Walrus pup at Kamogawa Seaworld, Japan. Photo by Max Smith.


Logs let us understand which combination over time lead to a specific event, we can further analyze them to monitor trends or have them print enough information to narrow down a problem to a single line of code. They are the written history of the IT world. Did I lay it on too thick? Probably. But the bottom line is, logs can be very useful. But before you can read logs, one has to write log messages, assign severities and decide which information is worth print and which is not.
An attempt to make logging easier for the programmer, more readable for the user and better formatted for log processors is structured logging. This concept has been around for a while but ‚got cool‘ only recently with the advent of large scale logging processors like ElasticSearch or Graylog. Let’s go by example, the following are two log messages, the first being good old lines of text and the second structured logging

[2018-07-31T16:25:07+02:00] - Information/Api: New connection ("GET") from "192.1.1.8" to endpoint "/v1/get-the-cookie" with token "aa76dfdf1023dfa567".
time="2018-07-31T16:25:07+02:00" level=Info msg="New connection" context=Api request_type=GET remote=192.1.1.8 endpoint=/v1/get-the-cookie authtoken="aa76dfdf1023dfa567

It’s easy to see how the structured logging message is easier to comprehend for a logging processor. And while you can grep use grep on both the same way to get a quick overview in this case, the key=’value‘ scheme of the second line will always have that advantage while string logs may get convoluted – we all had to chain multiple instances of `grep` and `grep -i` to get rid of false positives at some point, no?
Now let’s look at the code, since I promised it would be easier for developers as well. In this case I’ll be using logrus, a structured logging library for Go. Here is code how these two lines could look like:

log.Information("Api", "New connection (\"%s\") from \"%s\" to endpoint \"%s\" with token \"%s\", conn.type, conn.remote, conn.path, conn.token)

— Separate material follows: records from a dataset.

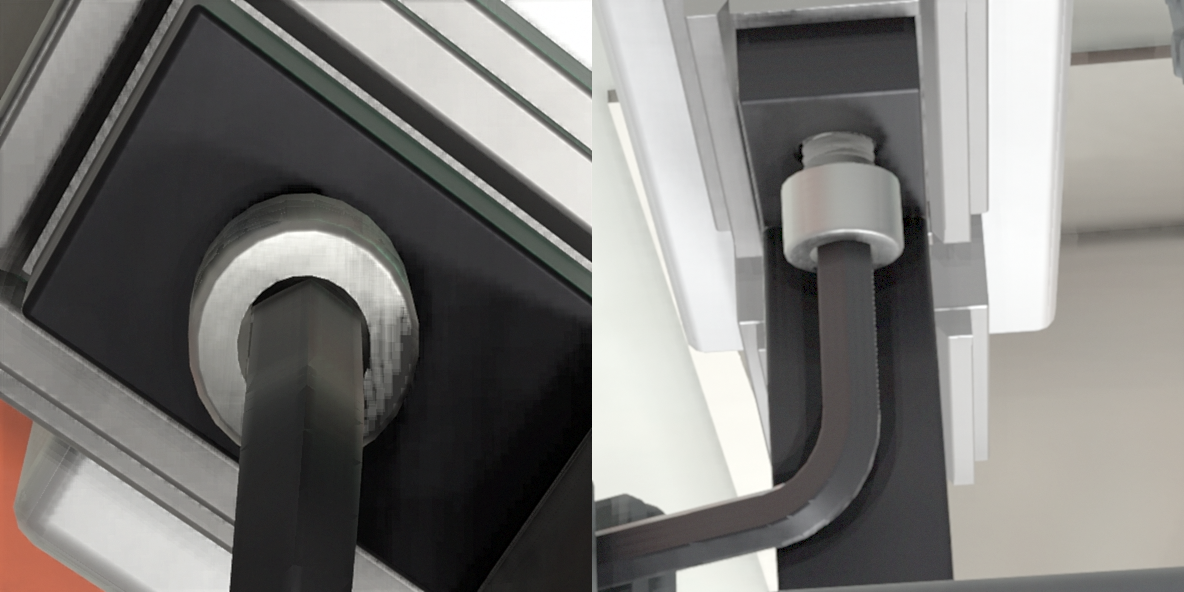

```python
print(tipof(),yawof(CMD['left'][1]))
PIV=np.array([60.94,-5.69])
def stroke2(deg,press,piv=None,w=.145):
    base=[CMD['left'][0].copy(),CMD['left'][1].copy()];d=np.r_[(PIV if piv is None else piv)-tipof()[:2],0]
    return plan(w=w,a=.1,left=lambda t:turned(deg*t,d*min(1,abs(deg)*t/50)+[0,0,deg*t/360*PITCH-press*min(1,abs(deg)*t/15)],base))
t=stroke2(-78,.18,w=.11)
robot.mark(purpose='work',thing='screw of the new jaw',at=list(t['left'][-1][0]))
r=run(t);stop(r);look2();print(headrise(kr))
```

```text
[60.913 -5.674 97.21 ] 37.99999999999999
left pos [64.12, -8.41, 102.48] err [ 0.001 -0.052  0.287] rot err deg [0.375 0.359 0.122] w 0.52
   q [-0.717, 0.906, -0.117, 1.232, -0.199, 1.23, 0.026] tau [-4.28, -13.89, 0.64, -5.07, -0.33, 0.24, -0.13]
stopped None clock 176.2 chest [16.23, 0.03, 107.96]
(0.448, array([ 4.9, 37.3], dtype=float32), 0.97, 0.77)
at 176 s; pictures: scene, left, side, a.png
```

Simple enough. Timestamps are automatic, the severity part of the function call and the context is one of the parameters. Now the same with logrus:

log.WithFields(log.Fields{
		"context":      "Api",
		"request_type": conn.type,
		"remote":       conn.remote,
		"endpoint":     conn.path,
		"authtoken":    conn.token
	}).Info("New connection")

This looks like a lot more to write and less simple at that! Was I lying? Of course not. The big advantage of using logrus are temporary loggers with default fields:

apiLogger := log.WithFields(log.Fields{
		"context":      "Api",
		"request_type": conn.type,
		"remote":       conn.remote,
		"endpoint":     conn.path,
		"authtoken":    conn.token
	})
apiLogger.Info("New connection")

Any future logging within the Api context can use this `apiLogger`. Letting us shape the log messages with exactly the information we need, without too much copy and paste or having to think about the type of object we want to log:

apiLogger.WithField("data",conn.data).Debug("Submitted Data")
apiLogger.WithFields(log.Fields{
		"error": "Too much data",
		"error_id": 5,
	}).Warn("Connectivity issue")
apiLogger.Info("Connection terminated")
.... Outputs:
time="2018-07-31T16:25:17+02:00" level=Info msg="New connection" context=Api request_type=POST remote=192.1.1.8 endpoint=/v1/give-me-cookies authtoken=aa76dfdf1023dfa567
time="2018-07-31T16:25:09+02:00" level=Debug msg="Submitted Data" context=Api request_type=POST remote=192.1.1.8 endpoint=/v1/give-me-cookies authtoken=aa76dfdf1023dfa567 submitted_data="{some json blob}"
time="2018-07-31T16:25:17+02:00" level=Warn msg="Connectivity issue" context=Api request_type=POST remote=192.1.1.8 endpoint=/v1/give-me-cookies authtoken=aa76dfdf1023dfa567 error="Too much data" error_id=5
time="2018-07-31T16:25:24+02:00" level=Info msg="Connection terminated" context=Api request_type=POST remote=192.1.1.8 endpoint=/v1/give-me-cookies authtoken=aa76dfdf1023dfa567

It’s easy to see how having to write log messages the usual way would be quite tiresome and prone to missing some information, be it by oversight or misjudged importance. Stay tuned for future updates on our journey into the world of Golang and hopefully we’ll see you at OSMC.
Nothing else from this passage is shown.